Jakobson A M, Kreuger A, Mortimer O, Henningsson S, Seidel H, Moe P J
Department of Paediatrics, Akademiska sjukhuset, Uppsala, Sweden.
Acta Paediatr. 1992 Apr;81(4):359-61. doi: 10.1111/j.1651-2227.1992.tb12244.x.
Two patients aged 11 and four years, were accidentally given a 10-fold overdose of intrathecal methotrexate while being treated for malignant disease. Neither patient developed any signs of neurotoxicity and exchange of lumbar cerebro-spinal fluid was started 3 and 5 h later, respectively. In one of the patients, who received 120 mg of methotrexate intrathecally, 31% of the given dose was recovered during 2 h of cerebrospinal fluid exchange that was started 3 h after the accidental overdosage. No sequelae were observed in any of the patients.
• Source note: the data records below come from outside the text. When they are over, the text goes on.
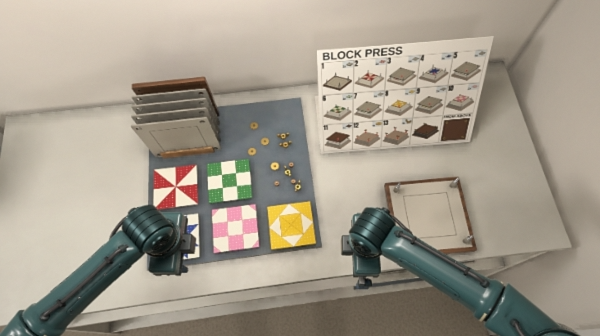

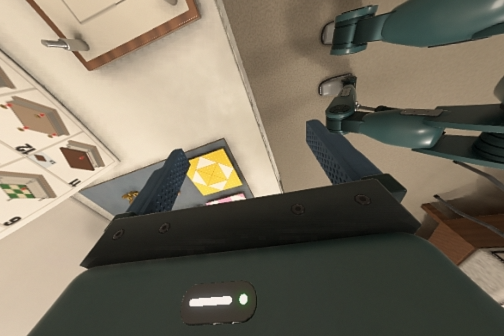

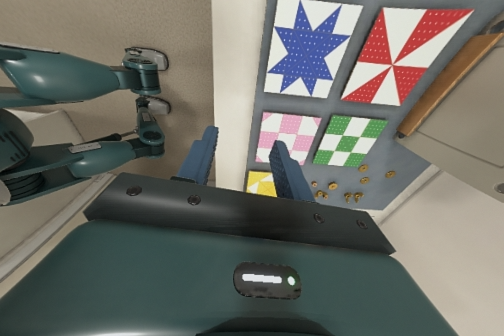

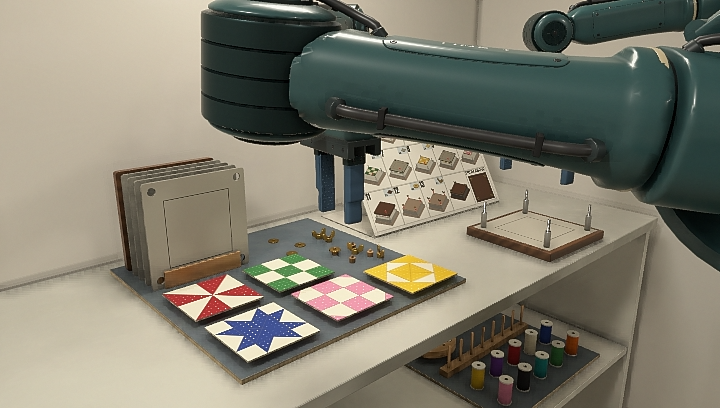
Cerebrospinal fluid exchange is safe and can be recommended in all cases of intrathecal methotrexate overdosage. Ventriculo-cisternal perfusion is not necessary in cases of a 10-fold overdose if the patient has no signs of acute neurotoxicity.
两名年龄分别为11岁和4岁的患者在接受恶性疾病治疗时,意外鞘内注射了10倍过量的甲氨蝶呤。两名患者均未出现任何神经毒性迹象,分别在3小时和5小时后开始进行腰椎脑脊液置换。其中一名鞘内注射了120毫克甲氨蝶呤的患者,在意外过量用药3小时后开始的2小时脑脊液置换过程中,回收了31%的给药剂量。所有患者均未观察到后遗症。脑脊液置换是安全的,在所有鞘内注射甲氨蝶呤过量的病例中均可推荐使用。如果患者没有急性神经毒性迹象,在10倍过量的情况下无需进行脑室-脑池灌注。